Washington, D.C.  Senate Majority Leader Chuck Schumer (D-NY) today spoke on the Senate floor on the Judicial Conference’s decision to stop the practice of judge shopping and restore Americans’ faith in the rule of law. Below are Senator Schumer’s remarks, which can also be viewed here:

Last year, I came to the floor a number of times to speak about a grave problem in our federal judiciary known as judge shopping, where hard right litigants bring cases before sympathetic judges in order to push their radical agenda.

Last summer, I led a number of my Senate colleagues in writing to the Judicial Conference asking they recommend policy reforms to better ensure impartiality and basic fairness.

I’m very pleased that last week, the Judicial Conference responded to our concerns by announcing a new policy to assign civil cases that have statewide or national implications to judges at random across a district, instead of going to a predictable single judge in a single division.

These reforms would prevent absurd situations like the one we saw in the Northern District of Texas, where one extremist judge was hand-picked by the hard-right to revoke FDA approval of mifepristone nationwide. If you care at all about impartial courts, last week’s announcement was good news, and probably came across as just common sense.

So, it was quite striking, and frankly deeply troubling, to see the Republican Leader come down to the floor last week and excoriate the Judicial Conference’s announcement.

The Republican Leader accused the Conference of “taking the bait” of partisan Democrats, as if randomly assigning judges is inherently partisan. The Republican Leader seems to want to see judges be hand-picked when we know their views already to make decisions. That flies in the face of justice.  He claimed that it’s not the place of Senators to weigh on how the courts administer themselves. Well, it was Congress who created the Judicial Conference a century ago precisely to recommend policy updates like this.

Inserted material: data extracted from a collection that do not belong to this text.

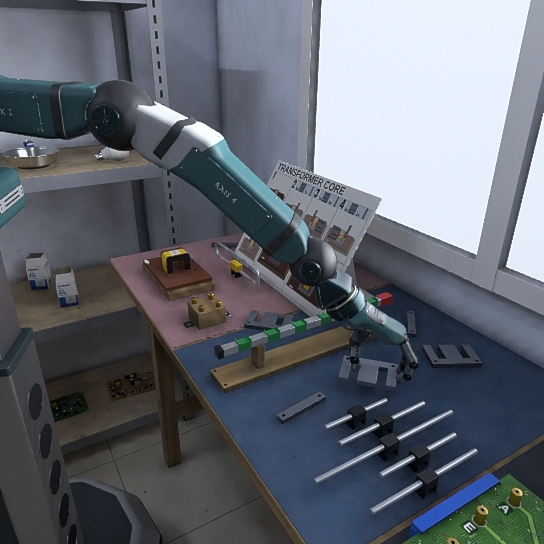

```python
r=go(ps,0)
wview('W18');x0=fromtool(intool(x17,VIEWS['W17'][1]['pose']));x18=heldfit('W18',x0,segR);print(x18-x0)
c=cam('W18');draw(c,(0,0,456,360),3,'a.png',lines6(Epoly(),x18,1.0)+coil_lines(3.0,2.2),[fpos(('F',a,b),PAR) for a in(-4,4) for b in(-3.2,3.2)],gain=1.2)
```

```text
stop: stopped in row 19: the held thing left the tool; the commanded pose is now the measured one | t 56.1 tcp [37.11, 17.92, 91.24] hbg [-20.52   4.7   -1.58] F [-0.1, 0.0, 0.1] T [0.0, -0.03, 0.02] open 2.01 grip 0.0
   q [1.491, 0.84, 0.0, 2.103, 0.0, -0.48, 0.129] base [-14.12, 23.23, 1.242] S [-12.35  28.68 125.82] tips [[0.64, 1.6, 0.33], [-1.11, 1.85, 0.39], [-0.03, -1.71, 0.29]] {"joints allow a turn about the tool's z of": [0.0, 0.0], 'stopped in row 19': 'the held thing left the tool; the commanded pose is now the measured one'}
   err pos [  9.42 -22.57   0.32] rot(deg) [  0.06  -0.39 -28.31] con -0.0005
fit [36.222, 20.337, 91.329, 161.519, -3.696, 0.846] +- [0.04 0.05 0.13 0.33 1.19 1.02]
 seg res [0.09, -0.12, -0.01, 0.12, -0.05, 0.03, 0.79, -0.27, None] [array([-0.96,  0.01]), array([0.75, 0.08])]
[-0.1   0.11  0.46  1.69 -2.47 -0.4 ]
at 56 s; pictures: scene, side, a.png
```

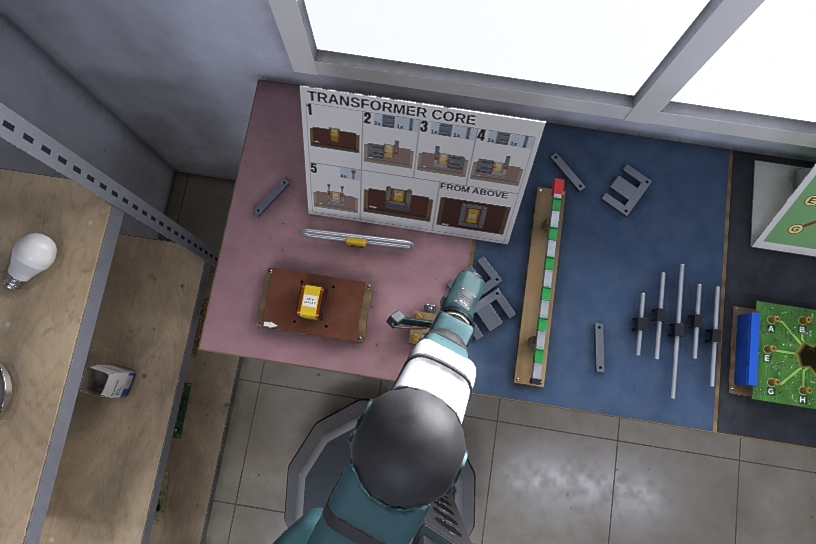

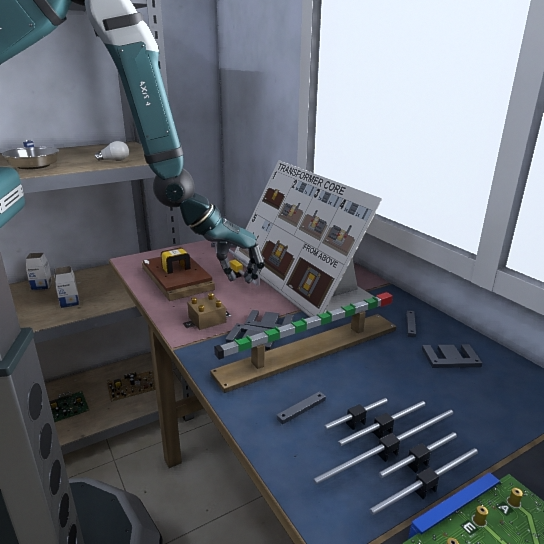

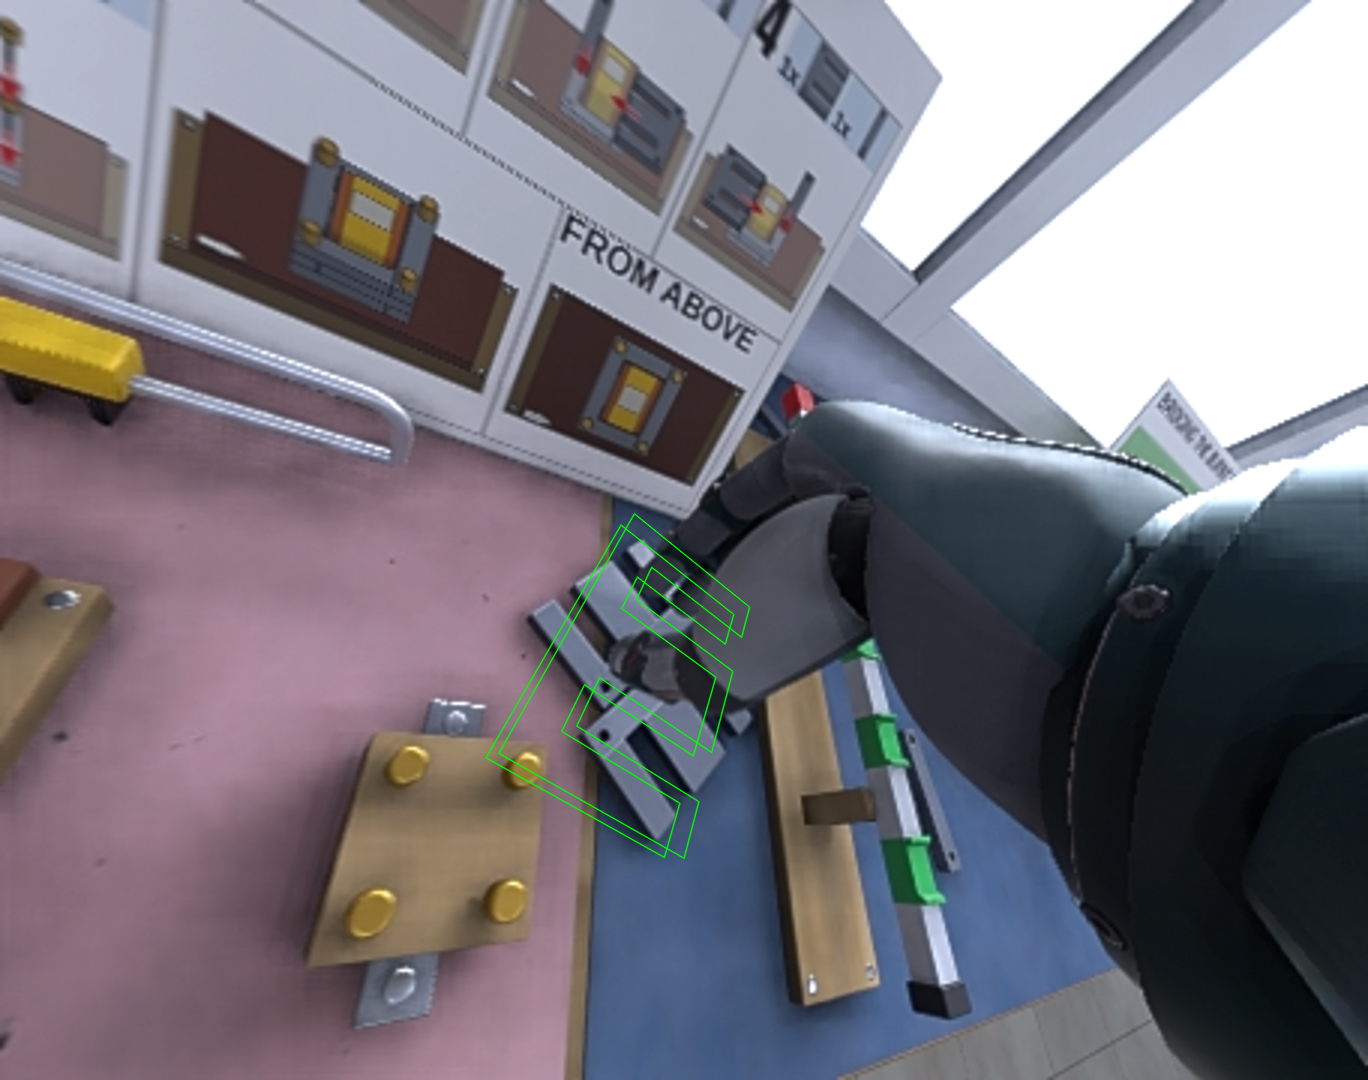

We all know what, of course, the deal is here – the Republican Leader is fuming because these recommendations would make it harder for hard-right partisans to hijack our courts for their purposes.

Leader McConnell is not even pretending to hide his partisan motivations in this case, and that’s deeply damaging to the trust of our courts.

I would encourage the Republican Leader to focus more on finding ways to restore trust in the judiciary than defending an obviously abusive practice that most Americans would oppose.

And I believe Congress has a duty to conduct oversight of the federal judiciary. We will keep investigating abuses within our court system going forward.